Experten fordern, Programmieren in der Grundschule in den Lehrplan aufzunehmen und Informatik zum Pflichtfach zu machen. Allerdings bleibt das Thema nicht unumstritten, berichtet Technology Review in seiner April-Ausgabe (aktuell am Kiosk oder online bestellbar).

Die neue April-Ausgabe

In einem von der Zeitschrift organisierten Streitgespräch zwischen Andreas Schleicher, Leiter des Direktorats für Bildung der OECD, und Stephan Noller, einem Mitgründer des Calliope-Projektes, lehnte Schleicher den direkten Programmierunterricht ab. "Informatik als Schulfach bildet die Kinder für unsere Vergangenheit aus und nicht für ihre Zukunft", sagte er. "Heute ist programmieren sicherlich sehr wichtig, morgen kommt etwas anderes dazu. Wir überfrachten unsere Lehrpläne. Und am Ende lernen unsere Kinder von allem ein bisschen, aber nichts richtig."
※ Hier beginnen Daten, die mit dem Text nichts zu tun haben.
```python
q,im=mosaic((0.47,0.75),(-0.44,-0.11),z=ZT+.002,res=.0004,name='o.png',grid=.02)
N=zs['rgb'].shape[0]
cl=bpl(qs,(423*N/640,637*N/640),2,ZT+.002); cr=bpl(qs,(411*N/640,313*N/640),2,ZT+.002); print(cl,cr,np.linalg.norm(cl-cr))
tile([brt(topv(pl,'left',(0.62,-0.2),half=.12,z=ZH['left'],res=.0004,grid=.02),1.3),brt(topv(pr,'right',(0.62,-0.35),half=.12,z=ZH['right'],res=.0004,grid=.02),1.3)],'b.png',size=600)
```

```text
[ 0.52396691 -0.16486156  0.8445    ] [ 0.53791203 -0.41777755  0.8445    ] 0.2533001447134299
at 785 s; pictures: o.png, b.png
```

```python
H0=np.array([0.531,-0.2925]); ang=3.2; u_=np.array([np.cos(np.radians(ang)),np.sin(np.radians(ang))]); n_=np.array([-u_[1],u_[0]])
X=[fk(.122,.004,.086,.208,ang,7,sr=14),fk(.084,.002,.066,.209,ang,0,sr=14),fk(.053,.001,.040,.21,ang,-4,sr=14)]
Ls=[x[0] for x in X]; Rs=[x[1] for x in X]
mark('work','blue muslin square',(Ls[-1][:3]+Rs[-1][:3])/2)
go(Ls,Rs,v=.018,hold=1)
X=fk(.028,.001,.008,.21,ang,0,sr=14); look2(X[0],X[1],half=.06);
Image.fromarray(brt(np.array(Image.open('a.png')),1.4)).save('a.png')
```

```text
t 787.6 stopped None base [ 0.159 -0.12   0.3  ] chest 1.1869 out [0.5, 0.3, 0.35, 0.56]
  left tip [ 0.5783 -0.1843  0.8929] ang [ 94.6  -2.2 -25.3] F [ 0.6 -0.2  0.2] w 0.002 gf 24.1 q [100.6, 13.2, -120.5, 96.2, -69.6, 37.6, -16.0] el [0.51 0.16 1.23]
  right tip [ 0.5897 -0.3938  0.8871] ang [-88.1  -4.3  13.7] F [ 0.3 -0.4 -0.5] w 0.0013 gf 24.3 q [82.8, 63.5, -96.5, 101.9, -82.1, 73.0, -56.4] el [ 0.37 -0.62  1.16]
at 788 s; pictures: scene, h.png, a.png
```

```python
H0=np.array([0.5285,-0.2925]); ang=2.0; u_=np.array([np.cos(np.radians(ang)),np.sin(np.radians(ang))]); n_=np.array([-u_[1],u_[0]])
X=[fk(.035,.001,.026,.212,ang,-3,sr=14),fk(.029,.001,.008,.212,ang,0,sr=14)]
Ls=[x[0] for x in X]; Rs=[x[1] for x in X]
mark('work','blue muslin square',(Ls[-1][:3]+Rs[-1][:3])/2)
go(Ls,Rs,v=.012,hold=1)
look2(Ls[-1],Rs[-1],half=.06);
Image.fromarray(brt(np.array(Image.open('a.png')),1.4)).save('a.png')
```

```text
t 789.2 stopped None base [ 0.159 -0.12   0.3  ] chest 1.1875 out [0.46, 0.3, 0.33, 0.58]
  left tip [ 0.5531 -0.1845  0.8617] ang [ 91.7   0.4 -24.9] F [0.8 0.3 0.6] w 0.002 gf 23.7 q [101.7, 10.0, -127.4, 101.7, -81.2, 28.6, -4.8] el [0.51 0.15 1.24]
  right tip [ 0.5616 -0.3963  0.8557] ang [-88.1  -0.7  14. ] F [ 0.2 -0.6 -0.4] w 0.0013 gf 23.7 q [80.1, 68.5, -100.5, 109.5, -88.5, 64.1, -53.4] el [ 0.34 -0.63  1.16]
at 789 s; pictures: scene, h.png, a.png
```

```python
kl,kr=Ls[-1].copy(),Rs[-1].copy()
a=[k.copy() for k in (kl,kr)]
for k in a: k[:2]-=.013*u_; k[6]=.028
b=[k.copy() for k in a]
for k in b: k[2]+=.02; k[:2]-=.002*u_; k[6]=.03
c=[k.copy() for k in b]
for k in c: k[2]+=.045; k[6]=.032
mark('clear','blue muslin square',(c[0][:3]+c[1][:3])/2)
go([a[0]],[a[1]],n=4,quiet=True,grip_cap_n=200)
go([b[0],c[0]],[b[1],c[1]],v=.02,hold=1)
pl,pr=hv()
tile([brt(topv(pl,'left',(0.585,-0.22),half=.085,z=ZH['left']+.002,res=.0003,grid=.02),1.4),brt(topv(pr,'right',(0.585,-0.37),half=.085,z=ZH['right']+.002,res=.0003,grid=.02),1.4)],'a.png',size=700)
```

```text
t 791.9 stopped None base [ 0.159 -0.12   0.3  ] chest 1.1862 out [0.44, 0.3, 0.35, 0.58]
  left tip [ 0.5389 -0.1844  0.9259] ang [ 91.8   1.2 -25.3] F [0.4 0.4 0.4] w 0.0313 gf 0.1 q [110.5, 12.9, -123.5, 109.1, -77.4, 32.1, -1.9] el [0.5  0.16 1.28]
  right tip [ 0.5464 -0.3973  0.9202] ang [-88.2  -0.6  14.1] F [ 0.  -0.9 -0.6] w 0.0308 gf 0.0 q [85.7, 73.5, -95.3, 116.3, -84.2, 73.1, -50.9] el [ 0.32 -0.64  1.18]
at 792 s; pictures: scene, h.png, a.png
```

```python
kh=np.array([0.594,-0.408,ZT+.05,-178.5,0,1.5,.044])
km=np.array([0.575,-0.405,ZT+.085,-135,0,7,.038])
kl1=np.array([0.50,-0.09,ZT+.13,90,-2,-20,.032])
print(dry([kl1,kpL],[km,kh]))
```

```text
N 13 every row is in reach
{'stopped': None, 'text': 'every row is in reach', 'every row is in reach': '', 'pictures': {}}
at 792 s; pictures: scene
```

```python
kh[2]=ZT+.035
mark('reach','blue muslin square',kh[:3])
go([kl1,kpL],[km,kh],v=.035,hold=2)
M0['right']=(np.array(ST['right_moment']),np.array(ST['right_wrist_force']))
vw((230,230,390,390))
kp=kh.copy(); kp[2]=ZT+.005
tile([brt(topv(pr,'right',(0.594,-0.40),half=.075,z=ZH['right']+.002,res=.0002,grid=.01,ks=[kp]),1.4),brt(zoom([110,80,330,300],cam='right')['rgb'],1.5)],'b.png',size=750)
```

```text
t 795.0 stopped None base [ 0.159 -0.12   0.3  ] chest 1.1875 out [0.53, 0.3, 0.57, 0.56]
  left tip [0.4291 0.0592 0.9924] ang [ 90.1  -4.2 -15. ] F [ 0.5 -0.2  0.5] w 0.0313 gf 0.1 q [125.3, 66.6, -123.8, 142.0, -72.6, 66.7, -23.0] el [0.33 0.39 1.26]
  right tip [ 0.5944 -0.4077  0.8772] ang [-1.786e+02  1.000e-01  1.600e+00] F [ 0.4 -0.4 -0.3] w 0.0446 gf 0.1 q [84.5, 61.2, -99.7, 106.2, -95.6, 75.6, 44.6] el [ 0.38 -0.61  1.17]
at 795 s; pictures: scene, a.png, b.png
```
Stattdessen müsse grundsätzlich die "digitale Kompetenz" der Kinder gefördert werden, meint Schleicher. "Aber wie können wir diese Kompetenzen fördern? Ich glaube, das ist nur erreichbar, wenn es wirklich jedermanns Aufgabe ist und nicht nur in ein weiteres Schulfach ausgelagert wird."

"Wenn Sie Ressourcen und Personal haben wollen, brauchen Sie ein Schulfach", hielt Noller dagegen. "Wenn wir darauf verzichten, dann wird in der siebten Klasse ein Informatikführerschein eingeführt – und das war’s. Das aktuelle System funktioniert so: Wenn Sie ein Fach haben, haben Sie eine Position. Wenn Sie ein Wahlpflichtfach haben, haben sie gar nichts."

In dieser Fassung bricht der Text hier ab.